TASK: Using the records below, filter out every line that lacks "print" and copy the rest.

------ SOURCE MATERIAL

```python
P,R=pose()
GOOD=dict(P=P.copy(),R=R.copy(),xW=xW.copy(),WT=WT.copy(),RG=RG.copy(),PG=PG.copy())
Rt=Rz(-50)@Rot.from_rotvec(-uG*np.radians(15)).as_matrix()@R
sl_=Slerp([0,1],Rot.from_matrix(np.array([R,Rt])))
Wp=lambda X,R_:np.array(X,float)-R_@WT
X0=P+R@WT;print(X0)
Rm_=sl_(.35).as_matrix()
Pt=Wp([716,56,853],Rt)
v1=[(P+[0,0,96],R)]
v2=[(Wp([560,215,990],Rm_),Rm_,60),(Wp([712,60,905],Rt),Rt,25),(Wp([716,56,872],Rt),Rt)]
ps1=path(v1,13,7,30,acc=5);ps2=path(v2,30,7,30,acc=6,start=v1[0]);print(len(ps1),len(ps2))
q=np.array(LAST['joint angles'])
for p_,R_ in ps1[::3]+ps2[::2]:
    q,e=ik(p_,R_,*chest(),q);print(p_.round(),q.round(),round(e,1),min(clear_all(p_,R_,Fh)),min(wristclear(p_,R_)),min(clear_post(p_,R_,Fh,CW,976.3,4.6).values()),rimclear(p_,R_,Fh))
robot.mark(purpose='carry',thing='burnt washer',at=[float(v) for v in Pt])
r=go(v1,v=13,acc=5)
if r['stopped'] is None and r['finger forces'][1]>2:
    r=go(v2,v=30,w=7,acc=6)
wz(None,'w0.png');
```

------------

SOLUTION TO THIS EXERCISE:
X0=P+R@WT;print(X0)
ps1=path(v1,13,7,30,acc=5);ps2=path(v2,30,7,30,acc=6,start=v1[0]);print(len(ps1),len(ps2))
    q,e=ik(p_,R_,*chest(),q);print(p_.round(),q.round(),round(e,1),min(clear_all(p_,R_,Fh)),min(wristclear(p_,R_)),min(clear_post(p_,R_,Fh,CW,976.3,4.6).values()),rimclear(p_,R_,Fh))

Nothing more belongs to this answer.